You want to match nothing at all? Neg lookarounds seems obvious, but can be slow, perhaps ^$ (matches empty string only) as an alternative?

Regular Expression Opposite

Is it possible to write a regex that returns the converse of a desired result? Regexes are usually inclusive - finding matches. I want to be able to transform a regex into its opposite - asserting that there are no matches. Is this possible? If so, how?
http://zijab.blogspot.com/2008/09/finding-opposite-of-regular-expression.html states that you should bracket your regex with
/^((?!^ MYREGEX ).)*$/
, but this doesn't seem to work. If I have regex
/[a|b]./
, the string "abc" returns false with both my regex and the converse suggested by zijab,
/^((?!^[a|b].).)*$/
. Is it possible to write a regex's converse, or am I thinking incorrectly?
Couldn't you just check to see if there are no matches? I don't know what language you are using, but how about this pseudocode?
if (!'Some String'.match(someRegularExpression))
// do something...
If you can only change the regex, then the one you got from your link should work:
/^((?!REGULAR_EXPRESSION_HERE).)*$/
The reason your inverted regex isn't working is because of the '^' inside the negative lookahead:
/^((?!^[ab].).)*$/
^ # WRONG
Maybe it's different in vim, but in every regex flavor I'm familiar with, the caret matches the beginning of the string (or the beginning of a line in multiline mode). But I think that was just a typo in the blog entry.
You also need to take into account the semantics of the regex tool you're using. For example, in Perl, this is true:
"abc" =~ /[ab]./
But in Java, this isn't:
"abc".matches("[ab].")
That's because the regex passed to the matches() method is implicitly anchored at both ends (i.e., /^[ab].$/).
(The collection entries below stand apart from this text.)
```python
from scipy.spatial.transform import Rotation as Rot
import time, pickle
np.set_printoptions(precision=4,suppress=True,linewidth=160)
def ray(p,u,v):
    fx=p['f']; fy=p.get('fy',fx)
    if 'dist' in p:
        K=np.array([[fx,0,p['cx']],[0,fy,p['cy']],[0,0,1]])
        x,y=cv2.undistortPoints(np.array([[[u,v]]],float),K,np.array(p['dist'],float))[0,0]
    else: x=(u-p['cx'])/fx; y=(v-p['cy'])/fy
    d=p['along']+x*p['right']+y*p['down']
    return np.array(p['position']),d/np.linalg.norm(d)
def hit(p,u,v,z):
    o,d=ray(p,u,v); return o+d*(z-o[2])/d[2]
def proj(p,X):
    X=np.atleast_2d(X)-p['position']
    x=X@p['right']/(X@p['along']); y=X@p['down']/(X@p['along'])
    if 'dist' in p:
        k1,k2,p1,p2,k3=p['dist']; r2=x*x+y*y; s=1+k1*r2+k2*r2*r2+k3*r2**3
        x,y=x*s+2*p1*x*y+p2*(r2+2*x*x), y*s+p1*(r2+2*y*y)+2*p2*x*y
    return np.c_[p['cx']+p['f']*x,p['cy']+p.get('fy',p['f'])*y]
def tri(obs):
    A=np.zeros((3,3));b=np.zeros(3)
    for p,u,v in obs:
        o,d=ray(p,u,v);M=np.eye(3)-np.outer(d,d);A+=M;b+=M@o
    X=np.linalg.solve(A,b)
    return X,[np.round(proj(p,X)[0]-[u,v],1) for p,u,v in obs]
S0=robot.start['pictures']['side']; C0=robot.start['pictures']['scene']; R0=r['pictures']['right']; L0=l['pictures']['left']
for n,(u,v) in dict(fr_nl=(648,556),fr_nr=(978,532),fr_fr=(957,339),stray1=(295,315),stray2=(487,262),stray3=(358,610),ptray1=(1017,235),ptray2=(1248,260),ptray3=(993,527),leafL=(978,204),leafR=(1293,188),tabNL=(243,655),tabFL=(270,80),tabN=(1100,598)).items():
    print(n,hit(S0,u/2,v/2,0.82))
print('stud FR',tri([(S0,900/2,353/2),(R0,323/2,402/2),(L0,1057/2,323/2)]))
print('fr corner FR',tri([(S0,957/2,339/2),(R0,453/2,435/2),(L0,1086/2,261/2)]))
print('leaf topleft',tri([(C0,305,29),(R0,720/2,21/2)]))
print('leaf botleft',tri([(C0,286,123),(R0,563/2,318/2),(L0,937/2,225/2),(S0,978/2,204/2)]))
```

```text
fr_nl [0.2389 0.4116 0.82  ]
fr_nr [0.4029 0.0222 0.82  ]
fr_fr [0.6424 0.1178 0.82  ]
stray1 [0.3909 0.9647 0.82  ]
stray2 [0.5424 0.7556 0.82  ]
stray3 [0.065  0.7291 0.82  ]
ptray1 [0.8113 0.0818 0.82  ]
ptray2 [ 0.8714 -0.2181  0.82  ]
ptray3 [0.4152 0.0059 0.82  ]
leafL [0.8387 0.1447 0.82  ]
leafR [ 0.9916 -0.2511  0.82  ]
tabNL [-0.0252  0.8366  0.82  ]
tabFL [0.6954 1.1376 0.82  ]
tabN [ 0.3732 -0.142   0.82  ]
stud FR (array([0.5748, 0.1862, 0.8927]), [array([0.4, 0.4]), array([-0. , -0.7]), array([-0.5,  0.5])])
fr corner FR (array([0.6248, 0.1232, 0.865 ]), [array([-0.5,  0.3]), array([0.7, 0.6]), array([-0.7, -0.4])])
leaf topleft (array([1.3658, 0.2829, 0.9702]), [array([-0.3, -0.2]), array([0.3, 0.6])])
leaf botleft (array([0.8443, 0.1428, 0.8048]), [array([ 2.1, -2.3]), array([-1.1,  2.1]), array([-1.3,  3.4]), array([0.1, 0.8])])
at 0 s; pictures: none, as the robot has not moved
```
Taking the more common, Perl semantics, /[ab]./ means the target string contains a sequence consisting of an 'a' or 'b' followed by at least one (non-line separator) character. In other words, at ANY point, the condition is TRUE. The inverse of that statement is, at EVERY point the condition is FALSE. That means, before you consume each character, you perform a negative lookahead to confirm that the character isn't the beginning of a matching sequence:
(?![ab].).
And you have to examine every character, so the regex has to be anchored at both ends:
/^(?:(?![ab].).)*$/
That's the general idea, but I don't think it's possible to invert every regex--not when the original regexes can include positive and negative lookarounds, reluctant and possessive quantifiers, and who-knows-what.
You can invert the character set by writing a ^ at the start ([^…]). So the opposite expression of [ab] (match either a or b) is [^ab] (match neither a nor b).
But the more complex your expression gets, the more complex is the complementary expression too. An example:
You want to match the literal foo. An expression, that does match anything else but a string that contains foo would have to match either
any string that’s shorter than foo (^.{0,2}$), or
any three characters long string that’s not foo (^([^f]..|f[^o].|fo[^o])$), or
any longer string that does not contain foo.
All together this may work:
^[^fo]*(f+($|[^o]|o($|[^fo]*)))*$
But note: This does only apply to foo.
You can also do this (in python) by using re.split, and splitting based on your regular expression, thus returning all the parts that don't match the regex, how to find the converse of a regex
In perl you can anti-match with $string !~ /regex/;.
With grep, you can use --invert-match or -v.
Java Regexps have an interesting way of doing this (can test here) where you can create a greedy optional match for the string you want, and then match data after it. If the greedy match fails, it's optional so it doesn't matter, if it succeeds, it needs some extra data to match the second expression and so fails.
It looks counter-intuitive, but works.
Eg (foo)?+.+ matches bar, foox and xfoo but won't match foo (or an empty string).
It might be possible in other dialects, but couldn't get it to work myself (they seem more willing to backtrack if the second match fails?)